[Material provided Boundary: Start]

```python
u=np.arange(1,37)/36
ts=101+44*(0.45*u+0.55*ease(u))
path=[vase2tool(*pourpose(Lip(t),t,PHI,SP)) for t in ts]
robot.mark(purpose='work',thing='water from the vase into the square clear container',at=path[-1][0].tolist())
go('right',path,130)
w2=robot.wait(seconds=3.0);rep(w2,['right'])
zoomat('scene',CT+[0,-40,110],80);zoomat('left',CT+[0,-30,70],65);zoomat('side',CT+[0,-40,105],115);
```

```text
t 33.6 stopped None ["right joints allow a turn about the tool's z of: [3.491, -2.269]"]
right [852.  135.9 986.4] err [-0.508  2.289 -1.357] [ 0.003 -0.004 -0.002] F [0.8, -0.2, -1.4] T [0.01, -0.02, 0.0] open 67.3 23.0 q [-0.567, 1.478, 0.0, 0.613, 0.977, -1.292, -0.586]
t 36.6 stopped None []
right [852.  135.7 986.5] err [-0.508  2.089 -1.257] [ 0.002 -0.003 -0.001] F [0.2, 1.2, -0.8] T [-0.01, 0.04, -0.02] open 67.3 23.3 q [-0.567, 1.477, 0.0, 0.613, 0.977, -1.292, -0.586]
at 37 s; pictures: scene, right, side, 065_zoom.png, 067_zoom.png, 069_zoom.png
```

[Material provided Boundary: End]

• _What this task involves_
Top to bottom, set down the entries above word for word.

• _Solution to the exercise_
```python
u=np.arange(1,37)/36
ts=101+44*(0.45*u+0.55*ease(u))
path=[vase2tool(*pourpose(Lip(t),t,PHI,SP)) for t in ts]
robot.mark(purpose='work',thing='water from the vase into the square clear container',at=path[-1][0].tolist())
go('right',path,130)
w2=robot.wait(seconds=3.0);rep(w2,['right'])
zoomat('scene',CT+[0,-40,110],80);zoomat('left',CT+[0,-30,70],65);zoomat('side',CT+[0,-40,105],115);
```

```text
t 33.6 stopped None ["right joints allow a turn about the tool's z of: [3.491, -2.269]"]
right [852.  135.9 986.4] err [-0.508  2.289 -1.357] [ 0.003 -0.004 -0.002] F [0.8, -0.2, -1.4] T [0.01, -0.02, 0.0] open 67.3 23.0 q [-0.567, 1.478, 0.0, 0.613, 0.977, -1.292, -0.586]
t 36.6 stopped None []
right [852.  135.7 986.5] err [-0.508  2.089 -1.257] [ 0.002 -0.003 -0.001] F [0.2, 1.2, -0.8] T [-0.01, 0.04, -0.02] open 67.3 23.3 q [-0.567, 1.477, 0.0, 0.613, 0.977, -1.292, -0.586]
at 37 s; pictures: scene, right, side, 065_zoom.png, 067_zoom.png, 069_zoom.png
```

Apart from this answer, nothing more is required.